My berry-loving, messy-faced “Super Awesome!” girl.

Adelaide is officially weaned. She’s now two and a half years old (or 30 months). As I wrote in this post when she was 25 months, or in this post when she was 19 months, it’s been a slow process.

I let Adelaide wean on her own timeline. As a mom who has worked outside the home full-time since my daughter was 12 weeks old, I’m proud that I was able to nurse exclusively until she was one.  At around 13 months we introduced whole cow’s milk and continued to supplement breast milk with cow’s milk. Then at about 17.5 months I stopped pumping while at work. As my supply dipped and Adelaide’s appetite for “real” food increased, it was natural that she only nursed three times a day and drank cow’s milk the rest. Then she was nursing only twice a day. It was that way for several months–in the morning lying in bed before starting our day and at night in her room in the rocking chair, right before books.

The last couple of months Adelaide’s nursing sessions have become shorter and shorter. I laughed when one day she announced, “empty,” as she patted my breast. Sometimes she seemed a little frustrated that Mommy’s milk supply was low, but it didn’t usually bother her. She still nursed for comfort.

A couple of months ago I stopped offering Mommy’s milk, but Adelaide would almost always ask for it. Each night I tried to pause and savor the moment, to look into her eyes and remember the special bond I felt. Then, nursing started to not be as fun anymore. It wasn’t painful, but it wasn’t as comfortable for me as it used to be. Still, I thought each night might be our last, so I tried to appreciate it.

One night when Adelaide was nursing, I asked her if it was empty and she shook her head no. Apparently, she was still getting something. But the sessions became very short–just a minute or two on each side. The last several weeks, Adelaide stopped asking. I was a little bummed that I couldn’t remember the exact last day, the last moment we nursed together. I thought the date would be something nice to record here and in her baby book, but I was okay. I knew it was time.

Then, on Friday, February 7, I was changing Adelaide into her pajamas when she said “Mommy nilk.” The request caught me by surprise. It had been a week or two since Adelaide had last nursed.
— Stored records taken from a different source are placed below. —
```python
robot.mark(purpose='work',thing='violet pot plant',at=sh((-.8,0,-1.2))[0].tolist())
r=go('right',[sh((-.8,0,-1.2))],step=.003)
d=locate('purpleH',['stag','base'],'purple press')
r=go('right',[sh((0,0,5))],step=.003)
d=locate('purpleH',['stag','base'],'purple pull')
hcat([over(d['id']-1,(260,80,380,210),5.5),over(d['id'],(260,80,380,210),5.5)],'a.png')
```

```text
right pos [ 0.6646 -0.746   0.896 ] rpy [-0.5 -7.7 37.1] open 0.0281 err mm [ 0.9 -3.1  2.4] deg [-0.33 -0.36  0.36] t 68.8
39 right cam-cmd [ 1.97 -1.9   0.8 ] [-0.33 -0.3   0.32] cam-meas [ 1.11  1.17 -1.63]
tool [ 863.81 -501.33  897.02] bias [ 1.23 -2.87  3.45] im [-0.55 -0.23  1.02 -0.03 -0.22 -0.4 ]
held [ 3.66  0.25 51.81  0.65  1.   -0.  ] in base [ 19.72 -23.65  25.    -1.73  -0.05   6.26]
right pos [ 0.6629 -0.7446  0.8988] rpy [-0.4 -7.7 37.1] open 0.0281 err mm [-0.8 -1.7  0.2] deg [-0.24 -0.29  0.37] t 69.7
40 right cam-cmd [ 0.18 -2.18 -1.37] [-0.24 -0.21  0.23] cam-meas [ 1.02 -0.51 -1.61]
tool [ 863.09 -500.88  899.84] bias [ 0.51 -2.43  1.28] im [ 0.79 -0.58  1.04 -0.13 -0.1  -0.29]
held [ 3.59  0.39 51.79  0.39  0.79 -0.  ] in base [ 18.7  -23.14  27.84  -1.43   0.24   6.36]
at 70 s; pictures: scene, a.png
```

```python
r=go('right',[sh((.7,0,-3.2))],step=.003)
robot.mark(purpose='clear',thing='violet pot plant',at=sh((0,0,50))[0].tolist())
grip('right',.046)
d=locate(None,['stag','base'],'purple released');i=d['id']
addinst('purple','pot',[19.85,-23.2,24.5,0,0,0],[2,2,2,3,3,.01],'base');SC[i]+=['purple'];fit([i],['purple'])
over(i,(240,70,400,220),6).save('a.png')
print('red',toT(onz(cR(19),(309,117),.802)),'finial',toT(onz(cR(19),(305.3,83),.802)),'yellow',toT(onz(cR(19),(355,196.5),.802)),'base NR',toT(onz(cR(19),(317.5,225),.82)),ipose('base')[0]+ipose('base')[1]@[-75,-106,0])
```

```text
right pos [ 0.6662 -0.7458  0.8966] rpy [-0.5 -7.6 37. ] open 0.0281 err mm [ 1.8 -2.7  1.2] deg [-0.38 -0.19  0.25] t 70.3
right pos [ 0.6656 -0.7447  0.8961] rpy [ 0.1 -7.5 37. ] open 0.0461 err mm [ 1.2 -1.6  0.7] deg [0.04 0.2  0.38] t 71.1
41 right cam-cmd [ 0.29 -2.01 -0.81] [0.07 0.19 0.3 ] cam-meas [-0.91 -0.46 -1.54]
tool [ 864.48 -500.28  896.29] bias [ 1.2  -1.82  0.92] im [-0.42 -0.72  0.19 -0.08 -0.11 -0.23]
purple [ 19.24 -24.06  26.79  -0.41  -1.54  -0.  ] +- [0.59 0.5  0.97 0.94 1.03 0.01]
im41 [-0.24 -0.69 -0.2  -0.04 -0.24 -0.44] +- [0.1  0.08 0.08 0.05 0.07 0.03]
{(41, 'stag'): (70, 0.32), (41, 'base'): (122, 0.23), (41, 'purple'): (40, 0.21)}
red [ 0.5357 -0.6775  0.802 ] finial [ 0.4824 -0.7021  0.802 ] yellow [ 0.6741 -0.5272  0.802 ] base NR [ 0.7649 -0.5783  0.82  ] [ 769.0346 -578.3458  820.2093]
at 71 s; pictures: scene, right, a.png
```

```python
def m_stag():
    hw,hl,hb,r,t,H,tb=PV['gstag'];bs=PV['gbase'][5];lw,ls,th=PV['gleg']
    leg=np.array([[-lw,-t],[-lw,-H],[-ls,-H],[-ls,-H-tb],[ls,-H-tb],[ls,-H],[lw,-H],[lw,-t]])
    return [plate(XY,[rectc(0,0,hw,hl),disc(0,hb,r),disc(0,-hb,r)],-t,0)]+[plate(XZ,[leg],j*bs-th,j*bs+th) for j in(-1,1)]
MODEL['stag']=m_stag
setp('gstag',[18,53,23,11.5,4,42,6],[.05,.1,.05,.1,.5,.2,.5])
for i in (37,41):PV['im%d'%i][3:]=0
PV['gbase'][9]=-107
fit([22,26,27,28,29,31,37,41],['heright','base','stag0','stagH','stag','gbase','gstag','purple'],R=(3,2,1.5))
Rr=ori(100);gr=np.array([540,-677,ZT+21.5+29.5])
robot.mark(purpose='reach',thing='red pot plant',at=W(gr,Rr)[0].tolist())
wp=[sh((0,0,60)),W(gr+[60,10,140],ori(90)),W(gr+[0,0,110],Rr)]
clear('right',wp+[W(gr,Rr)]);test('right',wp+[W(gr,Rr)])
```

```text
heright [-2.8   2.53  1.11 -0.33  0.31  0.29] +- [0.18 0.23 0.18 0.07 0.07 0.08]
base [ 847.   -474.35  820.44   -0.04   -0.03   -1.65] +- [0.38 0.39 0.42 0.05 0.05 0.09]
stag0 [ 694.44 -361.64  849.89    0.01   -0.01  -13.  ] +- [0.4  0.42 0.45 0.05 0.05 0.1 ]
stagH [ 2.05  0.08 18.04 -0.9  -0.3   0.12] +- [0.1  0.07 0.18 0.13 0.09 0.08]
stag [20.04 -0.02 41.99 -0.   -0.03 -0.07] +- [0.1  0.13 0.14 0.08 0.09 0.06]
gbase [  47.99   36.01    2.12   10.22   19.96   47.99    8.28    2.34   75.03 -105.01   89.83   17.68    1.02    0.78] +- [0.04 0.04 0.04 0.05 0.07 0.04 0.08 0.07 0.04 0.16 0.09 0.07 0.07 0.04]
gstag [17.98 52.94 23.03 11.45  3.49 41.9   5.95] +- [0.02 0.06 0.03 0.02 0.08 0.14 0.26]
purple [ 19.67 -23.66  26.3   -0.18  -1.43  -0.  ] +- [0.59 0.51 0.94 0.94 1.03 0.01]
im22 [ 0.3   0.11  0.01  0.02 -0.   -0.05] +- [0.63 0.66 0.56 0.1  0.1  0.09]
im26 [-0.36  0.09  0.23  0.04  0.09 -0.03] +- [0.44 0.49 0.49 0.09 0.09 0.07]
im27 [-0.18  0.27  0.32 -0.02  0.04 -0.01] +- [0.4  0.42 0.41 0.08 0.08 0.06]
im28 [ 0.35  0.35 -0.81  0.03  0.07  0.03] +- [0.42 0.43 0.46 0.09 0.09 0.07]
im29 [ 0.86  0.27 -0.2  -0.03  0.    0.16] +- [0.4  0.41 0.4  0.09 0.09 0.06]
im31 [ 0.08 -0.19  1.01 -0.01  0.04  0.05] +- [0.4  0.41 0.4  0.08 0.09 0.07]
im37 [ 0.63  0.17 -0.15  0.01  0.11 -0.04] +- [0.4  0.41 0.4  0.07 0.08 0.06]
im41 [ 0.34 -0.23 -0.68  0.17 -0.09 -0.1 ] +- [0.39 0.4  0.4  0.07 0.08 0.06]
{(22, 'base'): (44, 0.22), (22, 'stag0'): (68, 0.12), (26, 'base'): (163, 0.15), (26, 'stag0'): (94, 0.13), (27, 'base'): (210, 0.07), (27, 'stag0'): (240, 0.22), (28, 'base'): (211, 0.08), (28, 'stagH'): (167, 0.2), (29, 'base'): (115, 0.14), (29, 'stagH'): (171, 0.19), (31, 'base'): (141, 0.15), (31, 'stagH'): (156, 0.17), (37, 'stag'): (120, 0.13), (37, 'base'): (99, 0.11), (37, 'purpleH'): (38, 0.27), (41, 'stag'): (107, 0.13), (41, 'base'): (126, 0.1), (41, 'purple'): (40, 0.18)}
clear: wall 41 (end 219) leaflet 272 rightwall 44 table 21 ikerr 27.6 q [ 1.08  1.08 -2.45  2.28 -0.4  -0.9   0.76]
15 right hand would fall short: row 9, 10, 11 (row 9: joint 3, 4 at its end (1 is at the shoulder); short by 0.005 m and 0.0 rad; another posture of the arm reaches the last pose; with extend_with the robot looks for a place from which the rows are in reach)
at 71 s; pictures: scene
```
If Tim has been around, he probably would have said, “Oh you don’t need Mommy’s milk anymore. You’re a big girl.” But, it was just me and her. I was excited to have one last nursing moment with my girl.

I said okay and Adelaide nursed for maybe 25 or 30 seconds. When I offered to “switch sides,” she sat right up and we switched. Almost immediately she popped back up and climbed down to get books to read. That was it. No grande finale. It was less emotionally climactic than I thought it would be, but in a good way. There were no tears (from her or me). That was it.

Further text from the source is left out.